Messa per Tancredi

“Perfino i capelli del vostro capo sono contati”. Questa rassicurazione così paterna e materna ci aiuta a comprendere qual è la volontà del Padre per ogni persona: che niente vada perduto. Tutto ha valore, perché tutto è amato da Dio. Gli uomini perdono tanta vita, spesso senza accorgersene, non sapendo contare i nostri giorni, l’avanzare inesauribile del tempo con il suo contatore che imprevedibile stabilisce poi il suo esaurirsi. Perdiamo tanta vita perché vogliamo tenercela stretta, perché ne investiamo tanta per il nostro benessere, finendo per essere solo più fragili e storditi e per affezionarci alle cose e non alle persone, perché la vita la troviamo donandola. Se non ci lasciamo addomesticare dal Signore e dal prossimo diventiamo solo più selvatici, e il mondo intorno diventa più duro per tutti.

La forza che Gesù ci dona è quella che Lui stesso vive e ci comunica: non perdere nessuno e andare a cercare chi si è perduto. Non giudica, non aspetta che torni: va a cercare. Gesù si è fatto Lui stesso senza fissa dimora solo per prepararci un posto in quella sua casa con tante dimore dove vuole predisporcelo. E continua nell’amara esperienza che non c’è posto per loro nell’albergo!

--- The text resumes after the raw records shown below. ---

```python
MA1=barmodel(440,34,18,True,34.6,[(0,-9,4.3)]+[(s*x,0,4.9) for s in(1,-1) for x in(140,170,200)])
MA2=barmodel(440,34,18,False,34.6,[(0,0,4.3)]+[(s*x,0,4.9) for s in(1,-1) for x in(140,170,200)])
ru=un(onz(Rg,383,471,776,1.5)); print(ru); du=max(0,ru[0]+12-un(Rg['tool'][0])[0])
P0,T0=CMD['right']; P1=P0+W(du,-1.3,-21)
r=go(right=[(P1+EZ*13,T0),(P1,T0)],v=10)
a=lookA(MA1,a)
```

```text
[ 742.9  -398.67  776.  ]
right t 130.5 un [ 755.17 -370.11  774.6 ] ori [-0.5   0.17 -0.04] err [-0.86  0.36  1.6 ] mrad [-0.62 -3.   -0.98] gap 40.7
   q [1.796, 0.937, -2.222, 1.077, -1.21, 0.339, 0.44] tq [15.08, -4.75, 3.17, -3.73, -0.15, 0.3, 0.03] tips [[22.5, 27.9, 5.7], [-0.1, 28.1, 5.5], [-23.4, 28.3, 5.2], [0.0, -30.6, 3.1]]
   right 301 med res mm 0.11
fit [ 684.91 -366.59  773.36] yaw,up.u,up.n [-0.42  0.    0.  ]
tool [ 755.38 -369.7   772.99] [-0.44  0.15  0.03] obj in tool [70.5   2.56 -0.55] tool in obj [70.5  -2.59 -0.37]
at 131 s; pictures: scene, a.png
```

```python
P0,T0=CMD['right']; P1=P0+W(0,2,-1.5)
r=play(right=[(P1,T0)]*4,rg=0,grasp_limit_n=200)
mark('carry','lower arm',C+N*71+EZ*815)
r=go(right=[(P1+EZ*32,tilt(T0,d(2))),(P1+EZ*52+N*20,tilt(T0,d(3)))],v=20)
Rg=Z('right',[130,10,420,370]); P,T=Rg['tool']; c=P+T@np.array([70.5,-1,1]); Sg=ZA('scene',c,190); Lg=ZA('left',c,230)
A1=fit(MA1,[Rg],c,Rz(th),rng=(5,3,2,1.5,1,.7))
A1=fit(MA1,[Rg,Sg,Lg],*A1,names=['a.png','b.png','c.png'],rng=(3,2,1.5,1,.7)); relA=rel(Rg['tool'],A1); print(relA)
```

La vita è relazione, e “io sono” quando incontro e riconosco il “tu sei” come parte di me. I farisei non hanno il problema di amare, di cercare l’amore, ma quello del giudizio. Non si perdono certo per andare a cercare: guardano da lontano, osservano con scrupolo, che poi diventa facilmente ossessione, la legge, dimenticando il cuore, tanto che temono la misericordia, che in realtà è la pienezza delle legge. Anche i farisei conoscono chi si è perduto, ma non hanno il problema di Gesù, di amarlo e di volerlo con sé. Non è più loro fratello e loro non sono più fratelli per lui. Gesù, invece, è il Padre che corre incontro perché non aspettava altro: che il figlio perduto ritorni in vita. E per questo perde la sua vita: perché tutti noi la troviamo.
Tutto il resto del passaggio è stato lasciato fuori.